In these cases, and numerous others, it is made clear that these DEI entities, as
McInnis put it, “are spaces of impossibility; they cannot do the things they are tasked
with as they are not empowered to hold community members accountable when they fail
to uphold stated investments in equity… They exist not to create systematic change
but as evidence that the work has already been done” [[153]]. In fact, it has been found that this dishonesty behind many organizations claiming
to promote DEI heightens concerns for marginalized peoples, rather than mitigating
them [[155]].
Further, in implementing DEI strategies within medical informatics, it is crucial
to be aware of these pitfalls to ensure that approaches are effective and change culture.
Interventions must not be centered around these “quick wins” that make for PR-friendly
headlines, but instead must confront power structures both within organizations and
in society at-large.
Transformative justice requires accountability on all levels. In the academic sphere,
it is fundamentally apparent that there is a lack of understanding, compassion, or
forethought from administrators. It is not uncommon to see a list of simple demands
for racial equity be pushed aside for a committee that can make recommendations but
has no real power. Oftentimes the only real change occurs after a breaking point has
been reached: graduate student unionization and striking in the United States has
proved as much. And if that’s the way it has to be, then it will continue to be so.

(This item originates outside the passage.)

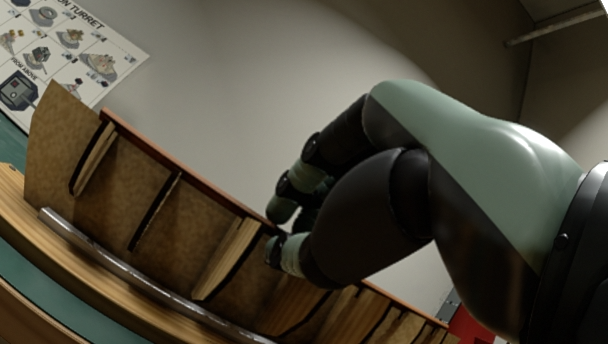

However, it should be made clear that equity in research is not the whole picture
of health equity. To quote one respondent cited in Everhart et al. 2021: “I’m not
interested in research; I’m interested in services” [[156]]. Researching inequity and showcasing its existence is only one piece of that puzzle.
For the most part, it is usually obvious that such inequities exist. It is the rare
minority of research which actually attempts to reduce or eliminate them.

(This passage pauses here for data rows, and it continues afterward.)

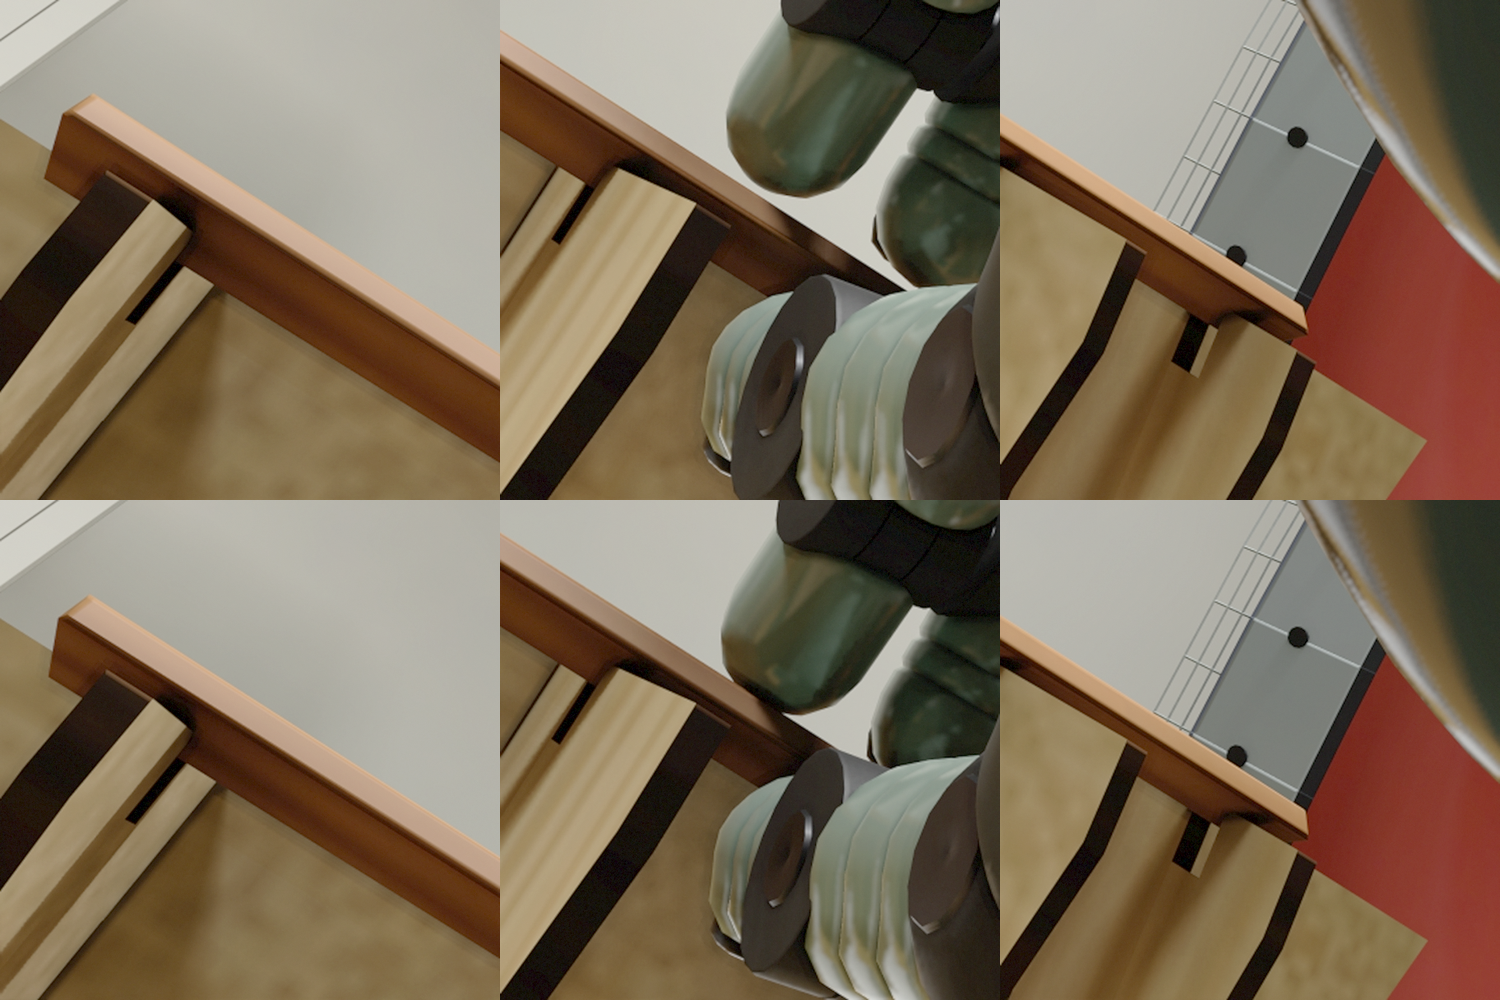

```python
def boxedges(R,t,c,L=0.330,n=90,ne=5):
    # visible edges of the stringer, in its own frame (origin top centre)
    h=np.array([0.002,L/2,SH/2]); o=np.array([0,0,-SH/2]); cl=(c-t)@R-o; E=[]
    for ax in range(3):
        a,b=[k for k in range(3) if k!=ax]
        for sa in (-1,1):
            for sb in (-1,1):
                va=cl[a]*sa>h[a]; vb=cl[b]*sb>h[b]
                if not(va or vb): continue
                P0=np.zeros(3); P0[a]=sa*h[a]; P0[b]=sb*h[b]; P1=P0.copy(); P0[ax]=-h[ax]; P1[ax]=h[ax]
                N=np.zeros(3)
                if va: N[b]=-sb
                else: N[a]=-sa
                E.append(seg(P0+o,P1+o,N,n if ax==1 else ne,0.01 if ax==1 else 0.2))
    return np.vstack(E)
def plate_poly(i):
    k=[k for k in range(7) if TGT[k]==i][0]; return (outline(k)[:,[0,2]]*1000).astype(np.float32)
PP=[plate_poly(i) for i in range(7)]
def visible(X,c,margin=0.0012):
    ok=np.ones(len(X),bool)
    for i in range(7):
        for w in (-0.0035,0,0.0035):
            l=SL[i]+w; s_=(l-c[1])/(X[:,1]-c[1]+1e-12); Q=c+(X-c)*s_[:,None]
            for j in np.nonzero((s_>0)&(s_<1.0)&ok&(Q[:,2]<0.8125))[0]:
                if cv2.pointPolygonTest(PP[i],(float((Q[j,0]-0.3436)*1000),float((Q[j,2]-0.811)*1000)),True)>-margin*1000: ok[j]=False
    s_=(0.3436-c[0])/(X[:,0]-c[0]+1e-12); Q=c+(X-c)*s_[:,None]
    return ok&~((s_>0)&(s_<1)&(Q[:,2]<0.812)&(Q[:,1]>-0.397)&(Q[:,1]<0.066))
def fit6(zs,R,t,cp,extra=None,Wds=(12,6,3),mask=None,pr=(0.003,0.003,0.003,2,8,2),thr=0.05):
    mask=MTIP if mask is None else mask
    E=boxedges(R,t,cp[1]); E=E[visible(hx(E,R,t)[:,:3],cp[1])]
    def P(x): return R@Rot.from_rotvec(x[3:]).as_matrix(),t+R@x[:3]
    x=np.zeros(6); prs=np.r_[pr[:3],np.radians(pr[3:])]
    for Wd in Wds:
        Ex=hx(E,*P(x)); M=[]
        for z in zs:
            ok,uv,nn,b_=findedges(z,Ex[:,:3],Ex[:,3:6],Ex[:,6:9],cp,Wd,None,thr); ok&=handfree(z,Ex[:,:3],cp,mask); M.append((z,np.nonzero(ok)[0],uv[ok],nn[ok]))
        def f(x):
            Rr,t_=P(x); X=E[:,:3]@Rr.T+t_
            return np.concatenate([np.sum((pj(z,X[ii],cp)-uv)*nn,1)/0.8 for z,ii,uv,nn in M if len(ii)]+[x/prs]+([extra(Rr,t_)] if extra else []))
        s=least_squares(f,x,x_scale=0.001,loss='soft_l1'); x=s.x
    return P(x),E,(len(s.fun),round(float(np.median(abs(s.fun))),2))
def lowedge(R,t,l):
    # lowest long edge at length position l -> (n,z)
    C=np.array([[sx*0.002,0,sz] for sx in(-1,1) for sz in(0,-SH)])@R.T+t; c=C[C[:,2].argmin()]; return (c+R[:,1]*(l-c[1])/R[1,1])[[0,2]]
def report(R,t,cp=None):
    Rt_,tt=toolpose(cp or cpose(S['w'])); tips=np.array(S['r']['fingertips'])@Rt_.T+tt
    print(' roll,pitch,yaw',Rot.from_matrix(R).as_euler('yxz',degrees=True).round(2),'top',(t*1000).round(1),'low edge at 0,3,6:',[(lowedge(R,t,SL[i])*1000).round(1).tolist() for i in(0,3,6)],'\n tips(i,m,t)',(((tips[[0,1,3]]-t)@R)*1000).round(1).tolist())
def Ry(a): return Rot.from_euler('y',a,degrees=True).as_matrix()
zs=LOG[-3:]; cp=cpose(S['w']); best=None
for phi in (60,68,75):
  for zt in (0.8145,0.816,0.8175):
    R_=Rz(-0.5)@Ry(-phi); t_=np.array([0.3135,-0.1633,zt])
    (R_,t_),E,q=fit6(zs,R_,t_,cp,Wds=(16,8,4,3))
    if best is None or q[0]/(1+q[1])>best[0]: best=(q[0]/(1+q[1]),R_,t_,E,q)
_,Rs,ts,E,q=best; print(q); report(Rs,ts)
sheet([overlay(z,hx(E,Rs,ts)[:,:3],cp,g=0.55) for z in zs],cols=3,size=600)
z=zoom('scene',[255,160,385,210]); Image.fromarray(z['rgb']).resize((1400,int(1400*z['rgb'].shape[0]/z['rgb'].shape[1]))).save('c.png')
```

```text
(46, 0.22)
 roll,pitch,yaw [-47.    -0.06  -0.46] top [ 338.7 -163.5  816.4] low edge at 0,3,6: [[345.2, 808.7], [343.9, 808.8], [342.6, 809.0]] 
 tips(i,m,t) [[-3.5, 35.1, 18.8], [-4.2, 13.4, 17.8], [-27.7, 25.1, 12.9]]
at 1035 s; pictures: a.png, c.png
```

Open-source research is a single step, to make our knowledge, which is in the general
interest, freely available. We, as scientists and researchers, need to be accountable
for how that research is used. Too often researchers will scoff at this idea. A few
years ago, a question to this end popped up on a well-known research website: “Does
the responsibility of researchers end with the scientific publication of their findings?”
The very idea that this question has to be asked is an abject failure of researcher
education.
The responsibility of researchers only begins with publication. The ethical duties
of research involve actively bettering the world around us, and so researchers should
keep in mind societal and policy implications of their work, both within the work
itself and with how that work is used afterward. Researchers need to be active collaborators
with implementers and policymakers. The success of research should not be judged by
its lead researcher’s h-index, but rather by its impact in society.